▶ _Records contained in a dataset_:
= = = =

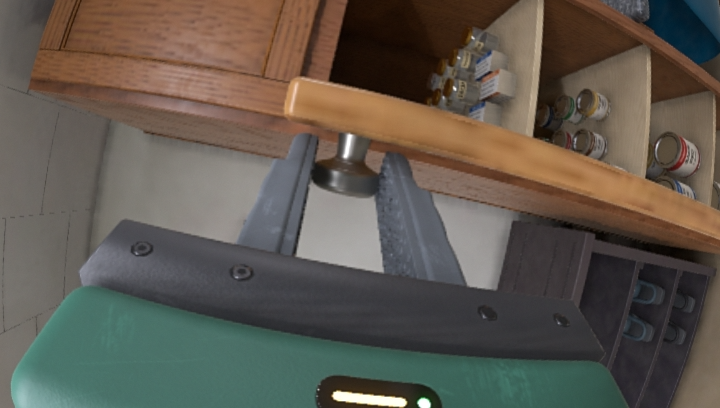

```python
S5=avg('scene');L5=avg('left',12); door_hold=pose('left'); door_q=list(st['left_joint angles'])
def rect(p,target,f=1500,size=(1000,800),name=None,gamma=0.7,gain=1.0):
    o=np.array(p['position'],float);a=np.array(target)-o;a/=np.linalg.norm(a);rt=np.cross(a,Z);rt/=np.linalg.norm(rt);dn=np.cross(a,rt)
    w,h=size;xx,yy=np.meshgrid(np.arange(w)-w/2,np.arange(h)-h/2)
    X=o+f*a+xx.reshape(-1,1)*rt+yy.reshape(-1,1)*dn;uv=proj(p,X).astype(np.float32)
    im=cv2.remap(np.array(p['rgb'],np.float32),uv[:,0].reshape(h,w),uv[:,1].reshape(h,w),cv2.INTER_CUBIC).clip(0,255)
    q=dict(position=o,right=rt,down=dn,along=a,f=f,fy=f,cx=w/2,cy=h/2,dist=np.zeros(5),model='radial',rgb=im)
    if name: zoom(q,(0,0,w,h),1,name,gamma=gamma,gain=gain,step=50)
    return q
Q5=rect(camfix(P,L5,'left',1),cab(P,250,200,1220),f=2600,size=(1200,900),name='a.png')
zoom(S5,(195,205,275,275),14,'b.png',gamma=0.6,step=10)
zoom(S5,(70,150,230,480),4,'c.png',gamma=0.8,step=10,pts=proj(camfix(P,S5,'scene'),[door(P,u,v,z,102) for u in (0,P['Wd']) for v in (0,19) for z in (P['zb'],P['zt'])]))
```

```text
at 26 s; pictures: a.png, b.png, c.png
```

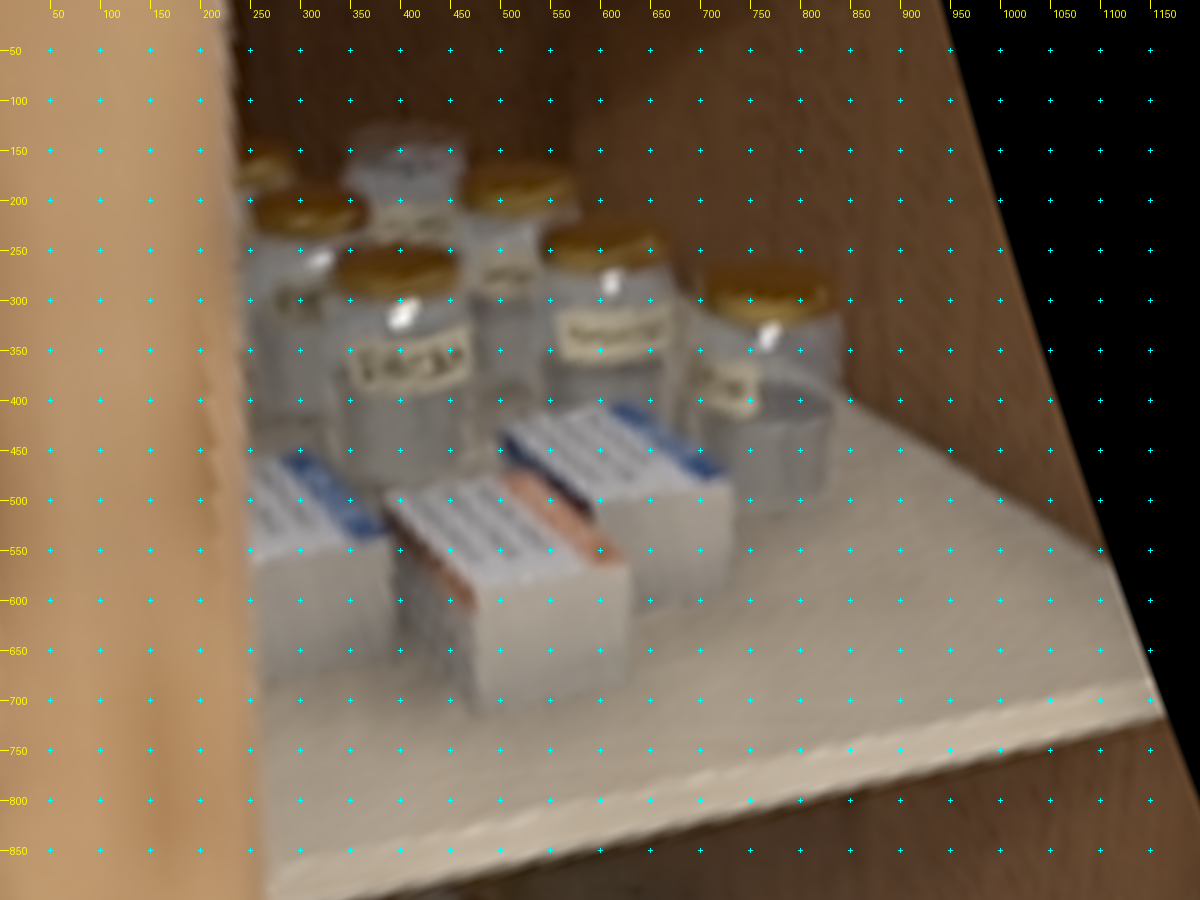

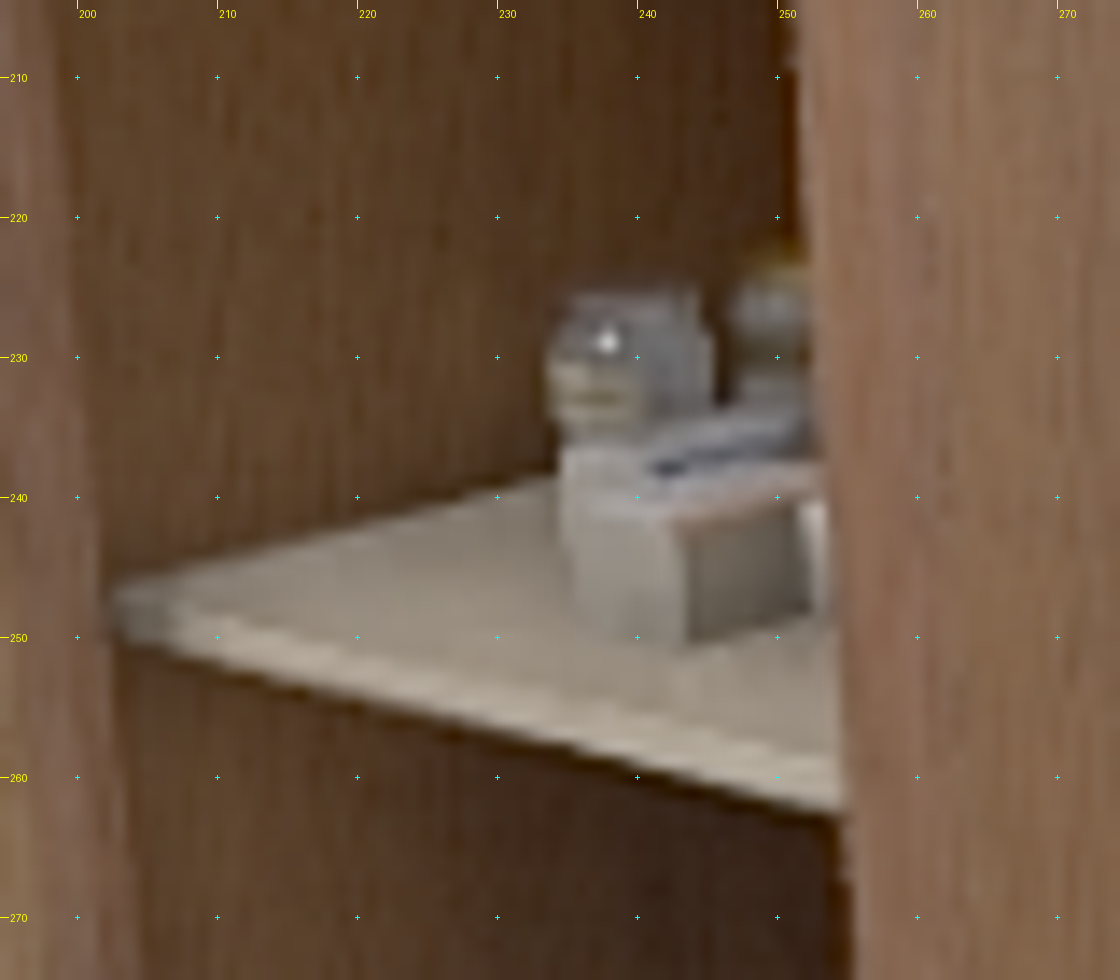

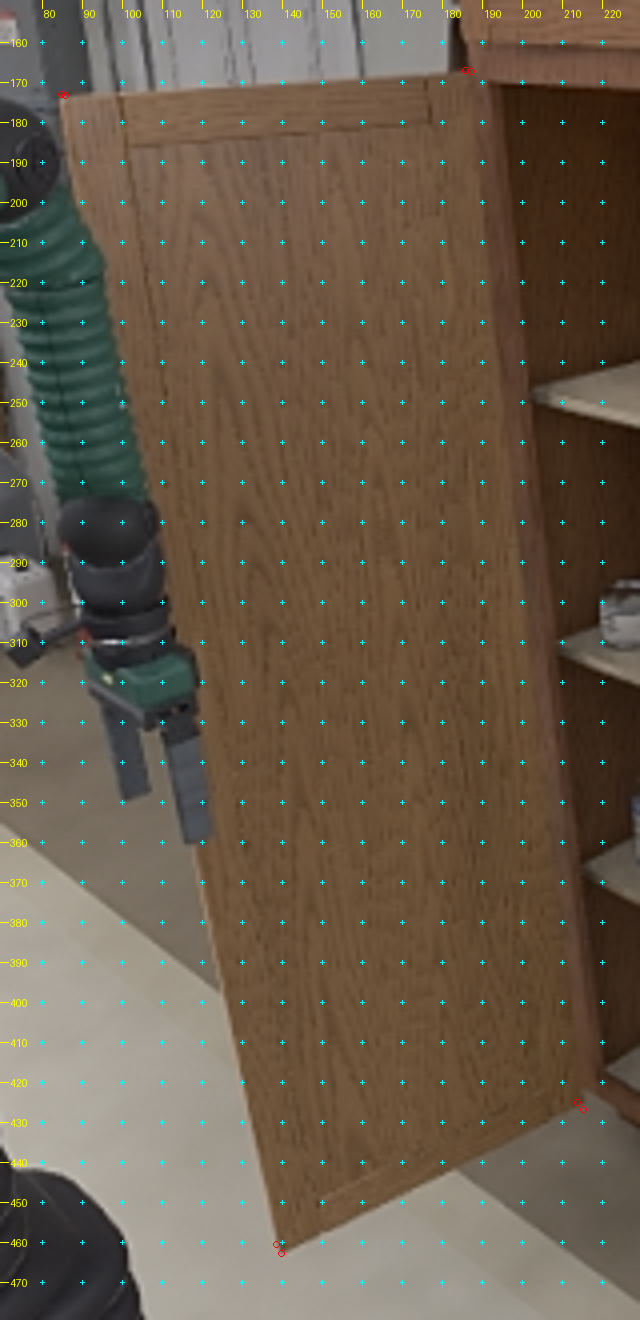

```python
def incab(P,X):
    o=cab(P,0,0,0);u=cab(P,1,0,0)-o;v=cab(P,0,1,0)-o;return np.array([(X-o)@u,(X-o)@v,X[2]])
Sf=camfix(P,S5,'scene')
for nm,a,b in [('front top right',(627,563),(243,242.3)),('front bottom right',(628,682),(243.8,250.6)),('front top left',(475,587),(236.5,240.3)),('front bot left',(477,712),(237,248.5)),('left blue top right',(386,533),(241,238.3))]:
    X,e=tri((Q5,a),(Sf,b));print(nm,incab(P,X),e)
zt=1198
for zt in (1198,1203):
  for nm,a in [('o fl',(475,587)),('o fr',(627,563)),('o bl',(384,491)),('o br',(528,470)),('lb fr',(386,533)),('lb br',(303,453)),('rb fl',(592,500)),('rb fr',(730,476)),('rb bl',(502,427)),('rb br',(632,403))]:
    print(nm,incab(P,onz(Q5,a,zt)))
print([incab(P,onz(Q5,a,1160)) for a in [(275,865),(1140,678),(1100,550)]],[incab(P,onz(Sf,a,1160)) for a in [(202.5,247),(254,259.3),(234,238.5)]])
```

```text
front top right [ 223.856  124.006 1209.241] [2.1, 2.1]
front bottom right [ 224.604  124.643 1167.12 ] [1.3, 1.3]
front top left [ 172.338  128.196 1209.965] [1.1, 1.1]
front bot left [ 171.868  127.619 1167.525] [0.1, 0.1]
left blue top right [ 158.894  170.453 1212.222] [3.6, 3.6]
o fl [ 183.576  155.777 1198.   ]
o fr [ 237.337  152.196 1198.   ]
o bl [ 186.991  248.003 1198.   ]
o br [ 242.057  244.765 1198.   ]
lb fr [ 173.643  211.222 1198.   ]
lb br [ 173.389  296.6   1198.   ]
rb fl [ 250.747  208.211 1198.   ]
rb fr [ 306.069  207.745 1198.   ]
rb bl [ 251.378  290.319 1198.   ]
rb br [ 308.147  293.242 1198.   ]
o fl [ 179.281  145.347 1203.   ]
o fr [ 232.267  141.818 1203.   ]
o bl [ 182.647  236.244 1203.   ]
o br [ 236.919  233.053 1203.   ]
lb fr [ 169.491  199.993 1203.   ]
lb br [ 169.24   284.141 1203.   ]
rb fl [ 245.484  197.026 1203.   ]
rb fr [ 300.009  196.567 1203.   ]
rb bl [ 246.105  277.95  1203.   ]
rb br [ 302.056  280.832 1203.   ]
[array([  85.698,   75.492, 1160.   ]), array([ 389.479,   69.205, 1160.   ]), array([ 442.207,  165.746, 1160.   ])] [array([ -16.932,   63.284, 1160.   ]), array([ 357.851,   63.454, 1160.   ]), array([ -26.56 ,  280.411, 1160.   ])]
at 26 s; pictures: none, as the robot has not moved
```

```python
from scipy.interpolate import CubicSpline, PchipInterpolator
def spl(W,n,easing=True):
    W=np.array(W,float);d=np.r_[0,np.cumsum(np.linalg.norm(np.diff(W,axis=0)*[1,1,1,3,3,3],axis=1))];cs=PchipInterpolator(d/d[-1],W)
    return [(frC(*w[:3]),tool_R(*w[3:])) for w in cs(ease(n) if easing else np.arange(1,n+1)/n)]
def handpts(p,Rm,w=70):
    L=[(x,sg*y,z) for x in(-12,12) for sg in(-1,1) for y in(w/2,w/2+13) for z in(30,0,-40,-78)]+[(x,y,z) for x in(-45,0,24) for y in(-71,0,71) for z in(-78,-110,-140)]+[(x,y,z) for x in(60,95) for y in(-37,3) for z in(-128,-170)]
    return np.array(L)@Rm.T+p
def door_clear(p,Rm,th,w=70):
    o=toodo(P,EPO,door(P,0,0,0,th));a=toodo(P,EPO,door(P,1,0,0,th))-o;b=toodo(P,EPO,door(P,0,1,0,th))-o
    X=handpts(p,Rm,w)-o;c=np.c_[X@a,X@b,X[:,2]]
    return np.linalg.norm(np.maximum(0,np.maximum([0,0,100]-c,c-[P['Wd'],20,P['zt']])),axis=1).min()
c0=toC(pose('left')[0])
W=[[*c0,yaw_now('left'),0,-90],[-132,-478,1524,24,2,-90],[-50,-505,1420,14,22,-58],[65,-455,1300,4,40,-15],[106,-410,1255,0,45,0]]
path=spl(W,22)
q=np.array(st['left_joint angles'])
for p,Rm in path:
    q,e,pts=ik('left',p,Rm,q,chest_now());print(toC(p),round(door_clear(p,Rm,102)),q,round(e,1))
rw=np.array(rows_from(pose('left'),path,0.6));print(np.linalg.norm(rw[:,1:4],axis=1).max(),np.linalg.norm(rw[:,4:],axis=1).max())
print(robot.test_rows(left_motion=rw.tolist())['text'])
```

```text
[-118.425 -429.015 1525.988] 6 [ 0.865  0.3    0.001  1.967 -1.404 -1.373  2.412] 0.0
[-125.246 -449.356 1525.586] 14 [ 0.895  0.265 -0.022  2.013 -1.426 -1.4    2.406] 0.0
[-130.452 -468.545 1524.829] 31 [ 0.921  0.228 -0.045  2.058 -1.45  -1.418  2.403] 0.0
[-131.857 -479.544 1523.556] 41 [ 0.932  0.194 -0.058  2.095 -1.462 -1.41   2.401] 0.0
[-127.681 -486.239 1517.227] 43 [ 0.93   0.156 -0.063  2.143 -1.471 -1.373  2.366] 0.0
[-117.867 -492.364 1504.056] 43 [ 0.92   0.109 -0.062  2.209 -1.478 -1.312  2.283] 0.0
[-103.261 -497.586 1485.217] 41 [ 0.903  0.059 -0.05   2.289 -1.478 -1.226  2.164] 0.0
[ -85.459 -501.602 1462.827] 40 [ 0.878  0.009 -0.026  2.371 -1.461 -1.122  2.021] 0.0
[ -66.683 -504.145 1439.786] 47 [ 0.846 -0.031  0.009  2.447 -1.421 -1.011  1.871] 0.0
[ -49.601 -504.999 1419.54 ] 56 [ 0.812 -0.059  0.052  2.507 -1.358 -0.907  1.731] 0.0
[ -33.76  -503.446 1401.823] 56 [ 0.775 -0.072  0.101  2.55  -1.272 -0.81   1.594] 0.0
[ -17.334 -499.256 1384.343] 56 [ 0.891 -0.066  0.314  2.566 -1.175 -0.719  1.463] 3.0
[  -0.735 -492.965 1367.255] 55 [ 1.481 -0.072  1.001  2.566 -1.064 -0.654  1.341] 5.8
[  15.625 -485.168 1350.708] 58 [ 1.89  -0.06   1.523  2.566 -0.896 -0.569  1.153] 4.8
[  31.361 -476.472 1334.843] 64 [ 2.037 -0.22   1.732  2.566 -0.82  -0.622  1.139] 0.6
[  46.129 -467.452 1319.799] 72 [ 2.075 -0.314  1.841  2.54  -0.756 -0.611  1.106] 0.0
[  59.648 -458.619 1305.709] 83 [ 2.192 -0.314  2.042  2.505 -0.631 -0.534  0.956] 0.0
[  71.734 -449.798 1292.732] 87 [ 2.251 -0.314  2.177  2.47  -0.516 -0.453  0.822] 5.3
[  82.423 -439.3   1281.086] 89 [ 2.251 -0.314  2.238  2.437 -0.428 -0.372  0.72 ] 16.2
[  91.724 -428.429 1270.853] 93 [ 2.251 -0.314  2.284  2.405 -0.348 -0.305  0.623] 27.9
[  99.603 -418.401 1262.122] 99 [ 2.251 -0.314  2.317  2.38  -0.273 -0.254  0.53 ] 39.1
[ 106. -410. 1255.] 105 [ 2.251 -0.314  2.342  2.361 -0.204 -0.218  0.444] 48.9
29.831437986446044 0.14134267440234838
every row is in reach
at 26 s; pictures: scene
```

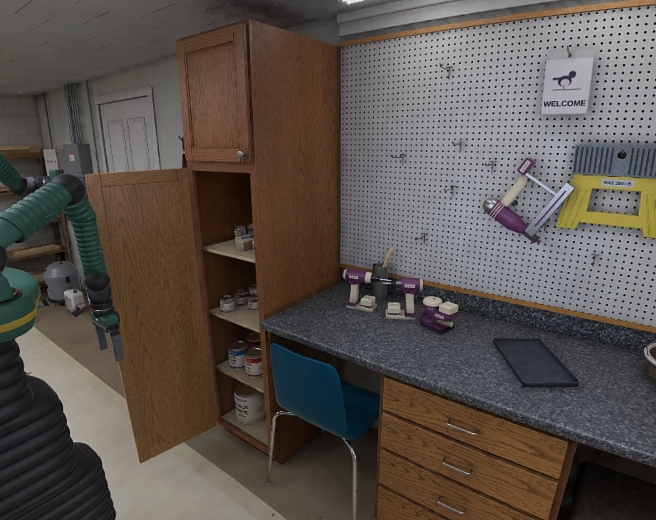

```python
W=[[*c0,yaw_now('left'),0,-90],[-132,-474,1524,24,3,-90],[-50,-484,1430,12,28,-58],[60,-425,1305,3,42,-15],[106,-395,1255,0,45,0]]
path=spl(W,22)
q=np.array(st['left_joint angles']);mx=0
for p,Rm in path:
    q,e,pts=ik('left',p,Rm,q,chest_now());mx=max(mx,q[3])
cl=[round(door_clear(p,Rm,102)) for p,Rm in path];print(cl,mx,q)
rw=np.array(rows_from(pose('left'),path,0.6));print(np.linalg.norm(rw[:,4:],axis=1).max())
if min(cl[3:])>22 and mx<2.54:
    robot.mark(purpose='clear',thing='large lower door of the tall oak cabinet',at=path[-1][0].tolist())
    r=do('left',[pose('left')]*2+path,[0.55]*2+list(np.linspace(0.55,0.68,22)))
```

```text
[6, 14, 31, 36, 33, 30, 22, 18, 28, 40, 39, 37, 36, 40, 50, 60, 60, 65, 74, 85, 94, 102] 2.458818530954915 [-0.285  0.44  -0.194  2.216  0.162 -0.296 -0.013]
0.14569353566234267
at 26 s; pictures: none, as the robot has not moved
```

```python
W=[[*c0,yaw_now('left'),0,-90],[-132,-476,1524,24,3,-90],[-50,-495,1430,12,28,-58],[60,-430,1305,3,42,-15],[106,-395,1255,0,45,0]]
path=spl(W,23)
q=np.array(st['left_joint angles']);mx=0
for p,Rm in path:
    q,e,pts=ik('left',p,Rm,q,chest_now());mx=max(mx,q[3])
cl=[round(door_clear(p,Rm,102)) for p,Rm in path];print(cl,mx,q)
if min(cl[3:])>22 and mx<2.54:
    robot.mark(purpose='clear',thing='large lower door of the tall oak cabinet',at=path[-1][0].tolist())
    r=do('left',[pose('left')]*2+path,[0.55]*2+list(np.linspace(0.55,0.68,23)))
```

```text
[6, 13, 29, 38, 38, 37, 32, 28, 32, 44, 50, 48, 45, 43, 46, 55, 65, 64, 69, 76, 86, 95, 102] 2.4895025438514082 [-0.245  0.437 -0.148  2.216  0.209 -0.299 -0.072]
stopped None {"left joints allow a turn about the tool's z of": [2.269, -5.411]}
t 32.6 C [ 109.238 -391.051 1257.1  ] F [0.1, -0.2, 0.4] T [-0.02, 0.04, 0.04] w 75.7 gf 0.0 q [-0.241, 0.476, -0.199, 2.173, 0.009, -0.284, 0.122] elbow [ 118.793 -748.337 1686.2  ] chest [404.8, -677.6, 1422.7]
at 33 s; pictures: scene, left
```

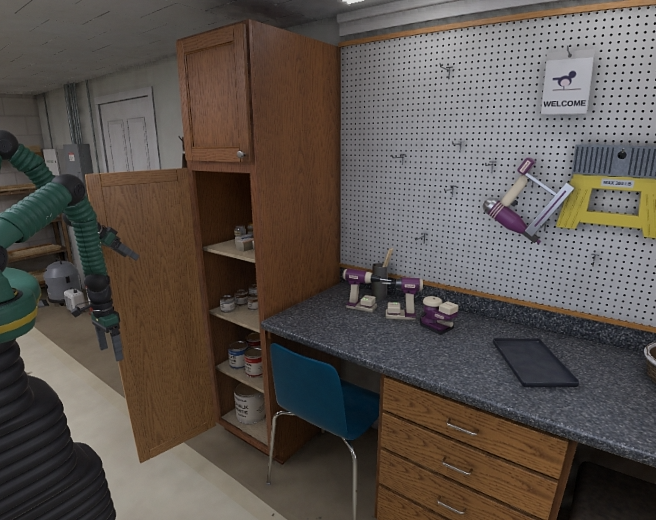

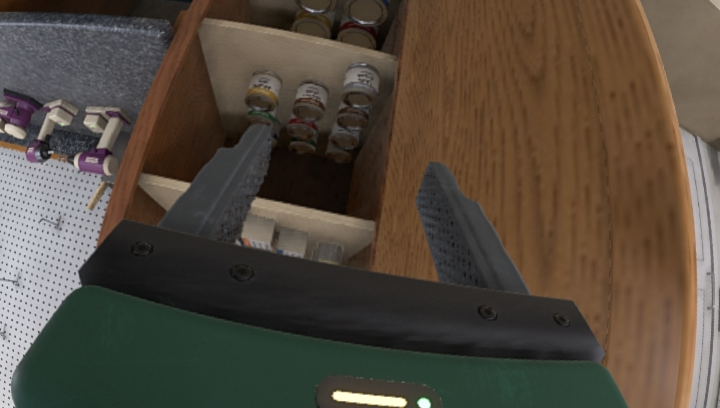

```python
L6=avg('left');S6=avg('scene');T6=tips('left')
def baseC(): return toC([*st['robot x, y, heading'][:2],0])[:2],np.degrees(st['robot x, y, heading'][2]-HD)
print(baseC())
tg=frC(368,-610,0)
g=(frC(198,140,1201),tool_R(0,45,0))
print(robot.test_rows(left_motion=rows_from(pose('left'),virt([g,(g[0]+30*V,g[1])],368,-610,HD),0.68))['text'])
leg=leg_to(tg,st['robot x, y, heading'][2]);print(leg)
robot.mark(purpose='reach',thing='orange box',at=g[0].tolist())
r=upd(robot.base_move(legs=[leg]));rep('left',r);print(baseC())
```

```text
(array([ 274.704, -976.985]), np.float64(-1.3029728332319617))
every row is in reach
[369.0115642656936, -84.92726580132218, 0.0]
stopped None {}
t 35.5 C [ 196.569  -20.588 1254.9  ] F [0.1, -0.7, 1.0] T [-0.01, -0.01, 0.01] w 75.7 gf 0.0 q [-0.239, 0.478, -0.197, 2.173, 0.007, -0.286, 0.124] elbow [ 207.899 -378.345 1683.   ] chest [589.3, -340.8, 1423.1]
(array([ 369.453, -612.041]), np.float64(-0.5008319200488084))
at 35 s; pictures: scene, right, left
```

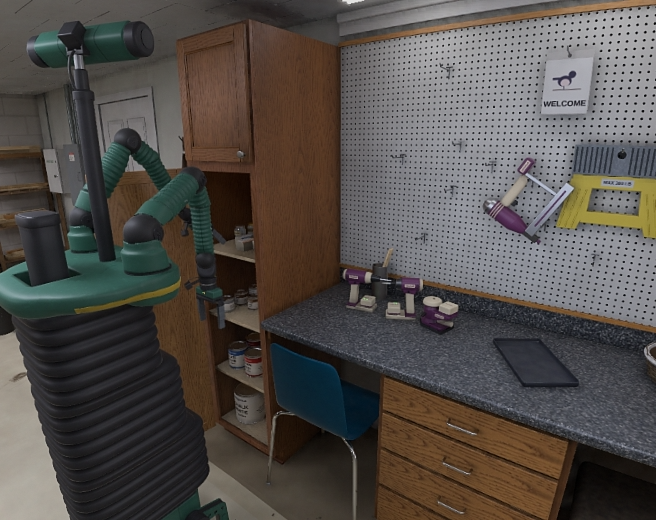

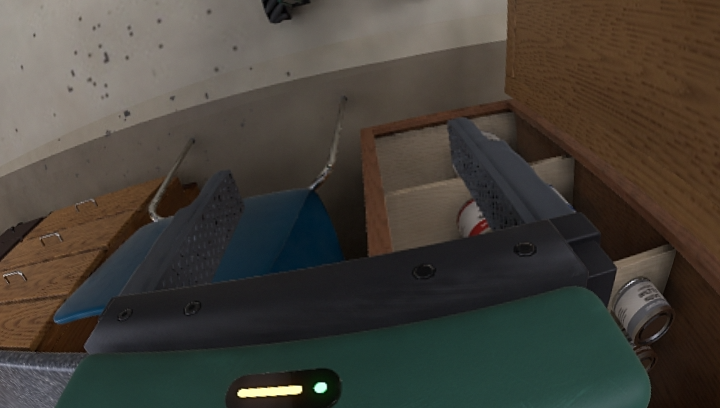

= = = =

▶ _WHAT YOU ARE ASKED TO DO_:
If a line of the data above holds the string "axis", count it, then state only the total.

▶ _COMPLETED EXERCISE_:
4